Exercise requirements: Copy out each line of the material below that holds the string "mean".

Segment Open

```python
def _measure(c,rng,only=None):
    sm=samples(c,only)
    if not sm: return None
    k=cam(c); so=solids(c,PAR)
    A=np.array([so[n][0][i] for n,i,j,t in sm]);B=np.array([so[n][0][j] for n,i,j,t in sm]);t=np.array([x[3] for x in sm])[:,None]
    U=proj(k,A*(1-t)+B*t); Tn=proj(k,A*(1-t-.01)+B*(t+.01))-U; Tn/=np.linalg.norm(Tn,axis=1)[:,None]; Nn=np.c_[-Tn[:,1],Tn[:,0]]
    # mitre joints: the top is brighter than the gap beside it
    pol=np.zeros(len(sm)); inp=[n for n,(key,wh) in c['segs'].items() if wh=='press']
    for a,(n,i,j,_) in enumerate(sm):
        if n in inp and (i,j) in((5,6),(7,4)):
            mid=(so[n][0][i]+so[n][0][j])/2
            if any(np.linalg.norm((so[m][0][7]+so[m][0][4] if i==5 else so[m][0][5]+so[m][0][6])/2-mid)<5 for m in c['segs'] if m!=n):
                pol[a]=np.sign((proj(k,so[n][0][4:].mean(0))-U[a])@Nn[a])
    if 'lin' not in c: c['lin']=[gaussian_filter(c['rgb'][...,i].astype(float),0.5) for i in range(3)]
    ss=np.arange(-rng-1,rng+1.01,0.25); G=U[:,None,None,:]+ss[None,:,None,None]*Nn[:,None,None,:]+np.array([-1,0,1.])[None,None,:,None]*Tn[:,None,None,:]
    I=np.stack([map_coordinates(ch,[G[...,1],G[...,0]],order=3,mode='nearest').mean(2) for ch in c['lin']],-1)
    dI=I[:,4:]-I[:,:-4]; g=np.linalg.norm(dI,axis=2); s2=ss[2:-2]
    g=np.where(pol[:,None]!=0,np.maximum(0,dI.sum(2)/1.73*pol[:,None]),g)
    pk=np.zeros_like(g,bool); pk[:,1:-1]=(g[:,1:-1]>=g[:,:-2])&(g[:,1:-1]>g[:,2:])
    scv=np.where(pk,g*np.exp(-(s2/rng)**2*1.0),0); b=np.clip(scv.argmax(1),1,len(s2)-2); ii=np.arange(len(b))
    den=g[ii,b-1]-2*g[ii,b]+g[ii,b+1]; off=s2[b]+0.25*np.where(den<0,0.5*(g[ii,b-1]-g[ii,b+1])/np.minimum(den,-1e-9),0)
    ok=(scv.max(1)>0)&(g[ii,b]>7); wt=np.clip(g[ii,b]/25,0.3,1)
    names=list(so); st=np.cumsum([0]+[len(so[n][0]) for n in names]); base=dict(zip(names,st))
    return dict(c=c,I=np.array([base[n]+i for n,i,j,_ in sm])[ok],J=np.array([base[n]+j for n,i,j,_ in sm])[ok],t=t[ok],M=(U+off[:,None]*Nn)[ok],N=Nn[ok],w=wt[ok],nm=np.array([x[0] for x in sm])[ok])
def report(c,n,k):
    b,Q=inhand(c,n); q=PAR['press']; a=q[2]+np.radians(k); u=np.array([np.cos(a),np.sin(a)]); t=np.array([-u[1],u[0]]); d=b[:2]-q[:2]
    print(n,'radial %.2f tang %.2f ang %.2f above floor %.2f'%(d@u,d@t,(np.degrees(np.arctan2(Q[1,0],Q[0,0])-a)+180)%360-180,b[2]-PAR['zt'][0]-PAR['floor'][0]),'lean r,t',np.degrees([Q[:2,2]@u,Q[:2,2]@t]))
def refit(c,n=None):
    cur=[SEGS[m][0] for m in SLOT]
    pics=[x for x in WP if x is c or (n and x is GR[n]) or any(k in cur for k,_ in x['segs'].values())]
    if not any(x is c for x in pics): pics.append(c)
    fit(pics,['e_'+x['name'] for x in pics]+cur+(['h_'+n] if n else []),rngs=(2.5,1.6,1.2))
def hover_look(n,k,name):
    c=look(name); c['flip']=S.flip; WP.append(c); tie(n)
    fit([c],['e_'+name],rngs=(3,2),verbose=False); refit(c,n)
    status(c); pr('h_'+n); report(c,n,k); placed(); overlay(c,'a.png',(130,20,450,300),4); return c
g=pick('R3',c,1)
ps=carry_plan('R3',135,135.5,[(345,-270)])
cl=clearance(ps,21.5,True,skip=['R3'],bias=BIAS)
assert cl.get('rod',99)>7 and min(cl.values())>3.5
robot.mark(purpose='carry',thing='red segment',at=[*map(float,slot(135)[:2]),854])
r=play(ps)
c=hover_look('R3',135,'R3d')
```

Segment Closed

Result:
                pol[a]=np.sign((proj(k,so[n][0][4:].mean(0))-U[a])@Nn[a])
    I=np.stack([map_coordinates(ch,[G[...,1],G[...,0]],order=3,mode='nearest').mean(2) for ch in c['lin']],-1)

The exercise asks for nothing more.